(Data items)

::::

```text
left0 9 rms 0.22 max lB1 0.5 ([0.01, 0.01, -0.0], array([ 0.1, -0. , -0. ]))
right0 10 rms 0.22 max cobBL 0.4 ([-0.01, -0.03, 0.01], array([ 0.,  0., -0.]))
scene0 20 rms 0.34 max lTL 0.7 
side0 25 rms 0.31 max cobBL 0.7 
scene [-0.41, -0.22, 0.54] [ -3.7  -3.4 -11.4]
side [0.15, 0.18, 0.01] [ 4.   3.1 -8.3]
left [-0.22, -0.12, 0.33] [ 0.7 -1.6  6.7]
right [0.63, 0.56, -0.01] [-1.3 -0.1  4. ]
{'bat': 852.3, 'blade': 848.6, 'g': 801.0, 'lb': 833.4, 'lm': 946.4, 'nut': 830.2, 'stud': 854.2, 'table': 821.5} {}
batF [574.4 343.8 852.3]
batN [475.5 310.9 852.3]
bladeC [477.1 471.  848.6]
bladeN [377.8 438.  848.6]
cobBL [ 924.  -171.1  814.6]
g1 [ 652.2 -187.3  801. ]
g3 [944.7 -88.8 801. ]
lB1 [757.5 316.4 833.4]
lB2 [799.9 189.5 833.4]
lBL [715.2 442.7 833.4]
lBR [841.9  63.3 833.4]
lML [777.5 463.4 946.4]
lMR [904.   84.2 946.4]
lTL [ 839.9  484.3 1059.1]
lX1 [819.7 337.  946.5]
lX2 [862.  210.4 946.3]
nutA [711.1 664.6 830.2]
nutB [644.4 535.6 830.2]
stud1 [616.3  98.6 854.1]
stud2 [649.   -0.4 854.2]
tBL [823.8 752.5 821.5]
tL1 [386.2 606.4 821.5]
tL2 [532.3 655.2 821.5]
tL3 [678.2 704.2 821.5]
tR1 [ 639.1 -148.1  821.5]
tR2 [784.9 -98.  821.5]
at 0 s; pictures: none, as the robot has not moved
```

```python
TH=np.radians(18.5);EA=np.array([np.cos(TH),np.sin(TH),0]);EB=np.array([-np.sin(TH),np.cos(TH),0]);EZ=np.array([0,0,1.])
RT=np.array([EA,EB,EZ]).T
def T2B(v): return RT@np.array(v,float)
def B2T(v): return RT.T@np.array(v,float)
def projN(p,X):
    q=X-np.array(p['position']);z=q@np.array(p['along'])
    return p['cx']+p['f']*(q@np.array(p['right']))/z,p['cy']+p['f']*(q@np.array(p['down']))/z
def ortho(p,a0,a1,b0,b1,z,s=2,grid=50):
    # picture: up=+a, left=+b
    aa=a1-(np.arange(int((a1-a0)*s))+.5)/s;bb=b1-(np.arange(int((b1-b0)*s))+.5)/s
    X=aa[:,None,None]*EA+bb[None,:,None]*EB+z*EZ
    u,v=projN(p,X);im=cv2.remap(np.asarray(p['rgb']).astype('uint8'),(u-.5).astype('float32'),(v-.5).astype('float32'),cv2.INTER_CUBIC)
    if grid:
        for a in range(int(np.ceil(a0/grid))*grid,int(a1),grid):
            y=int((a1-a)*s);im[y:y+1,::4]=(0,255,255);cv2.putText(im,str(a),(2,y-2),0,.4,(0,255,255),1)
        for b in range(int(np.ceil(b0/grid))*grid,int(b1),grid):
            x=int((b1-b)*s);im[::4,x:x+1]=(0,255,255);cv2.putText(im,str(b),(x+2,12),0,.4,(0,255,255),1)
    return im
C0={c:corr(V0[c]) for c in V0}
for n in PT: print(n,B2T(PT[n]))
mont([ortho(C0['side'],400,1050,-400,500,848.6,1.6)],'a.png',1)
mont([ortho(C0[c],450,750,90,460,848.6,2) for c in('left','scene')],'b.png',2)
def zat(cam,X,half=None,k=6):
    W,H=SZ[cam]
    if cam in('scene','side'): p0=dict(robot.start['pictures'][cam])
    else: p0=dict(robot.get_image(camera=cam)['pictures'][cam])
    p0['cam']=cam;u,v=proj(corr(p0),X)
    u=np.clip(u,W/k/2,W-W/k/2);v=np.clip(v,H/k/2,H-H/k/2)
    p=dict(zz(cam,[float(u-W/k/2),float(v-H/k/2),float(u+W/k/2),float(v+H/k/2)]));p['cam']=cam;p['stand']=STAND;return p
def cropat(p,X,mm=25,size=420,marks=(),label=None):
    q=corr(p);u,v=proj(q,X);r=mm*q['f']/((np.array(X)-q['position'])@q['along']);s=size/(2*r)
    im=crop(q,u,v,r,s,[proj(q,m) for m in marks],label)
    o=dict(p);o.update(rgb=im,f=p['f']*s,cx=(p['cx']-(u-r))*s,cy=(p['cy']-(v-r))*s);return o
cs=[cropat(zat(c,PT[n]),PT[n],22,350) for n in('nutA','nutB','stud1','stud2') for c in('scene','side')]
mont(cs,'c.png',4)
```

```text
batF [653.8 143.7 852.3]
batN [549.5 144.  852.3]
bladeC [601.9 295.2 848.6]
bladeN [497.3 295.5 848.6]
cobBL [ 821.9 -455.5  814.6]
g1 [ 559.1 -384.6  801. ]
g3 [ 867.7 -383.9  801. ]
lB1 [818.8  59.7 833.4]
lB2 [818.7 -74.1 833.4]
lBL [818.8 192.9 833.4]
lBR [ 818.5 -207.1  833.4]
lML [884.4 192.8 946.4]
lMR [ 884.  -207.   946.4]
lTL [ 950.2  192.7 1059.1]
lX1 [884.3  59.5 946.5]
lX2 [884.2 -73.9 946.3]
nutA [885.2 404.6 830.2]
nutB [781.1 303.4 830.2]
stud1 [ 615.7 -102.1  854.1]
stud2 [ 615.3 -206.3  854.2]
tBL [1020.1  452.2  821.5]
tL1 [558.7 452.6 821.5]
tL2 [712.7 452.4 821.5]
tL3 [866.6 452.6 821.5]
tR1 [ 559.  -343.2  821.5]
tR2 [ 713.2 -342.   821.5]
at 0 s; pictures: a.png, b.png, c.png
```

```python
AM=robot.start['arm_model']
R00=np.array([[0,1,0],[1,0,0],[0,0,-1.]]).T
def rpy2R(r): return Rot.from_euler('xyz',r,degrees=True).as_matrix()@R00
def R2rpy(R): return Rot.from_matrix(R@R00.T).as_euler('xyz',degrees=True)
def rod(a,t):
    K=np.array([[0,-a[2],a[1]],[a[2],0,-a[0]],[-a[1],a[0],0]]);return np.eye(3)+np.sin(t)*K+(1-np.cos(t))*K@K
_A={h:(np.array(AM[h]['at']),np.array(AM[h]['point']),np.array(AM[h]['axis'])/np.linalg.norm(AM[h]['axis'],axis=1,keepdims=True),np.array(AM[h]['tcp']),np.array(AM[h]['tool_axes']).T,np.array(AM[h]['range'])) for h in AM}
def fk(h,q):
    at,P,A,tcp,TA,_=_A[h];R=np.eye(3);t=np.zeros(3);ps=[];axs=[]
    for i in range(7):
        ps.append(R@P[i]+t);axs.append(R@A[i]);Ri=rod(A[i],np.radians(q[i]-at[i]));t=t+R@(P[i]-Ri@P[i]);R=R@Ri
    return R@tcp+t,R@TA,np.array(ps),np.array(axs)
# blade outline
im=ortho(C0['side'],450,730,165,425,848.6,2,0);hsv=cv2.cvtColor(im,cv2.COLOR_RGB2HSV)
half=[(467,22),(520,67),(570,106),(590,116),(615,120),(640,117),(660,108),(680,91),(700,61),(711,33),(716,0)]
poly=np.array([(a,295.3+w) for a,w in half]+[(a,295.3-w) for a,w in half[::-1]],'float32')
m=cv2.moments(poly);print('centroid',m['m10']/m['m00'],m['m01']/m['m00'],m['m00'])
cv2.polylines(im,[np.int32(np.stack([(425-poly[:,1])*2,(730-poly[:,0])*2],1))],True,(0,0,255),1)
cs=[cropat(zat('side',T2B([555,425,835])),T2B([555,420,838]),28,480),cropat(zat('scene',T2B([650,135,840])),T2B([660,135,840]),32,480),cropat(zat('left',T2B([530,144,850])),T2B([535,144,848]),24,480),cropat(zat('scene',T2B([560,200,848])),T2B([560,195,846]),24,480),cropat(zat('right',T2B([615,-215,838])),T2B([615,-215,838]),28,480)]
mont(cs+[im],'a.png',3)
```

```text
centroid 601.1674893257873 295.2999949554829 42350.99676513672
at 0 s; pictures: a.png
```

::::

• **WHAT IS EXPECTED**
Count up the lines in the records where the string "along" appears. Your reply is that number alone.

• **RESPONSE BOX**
2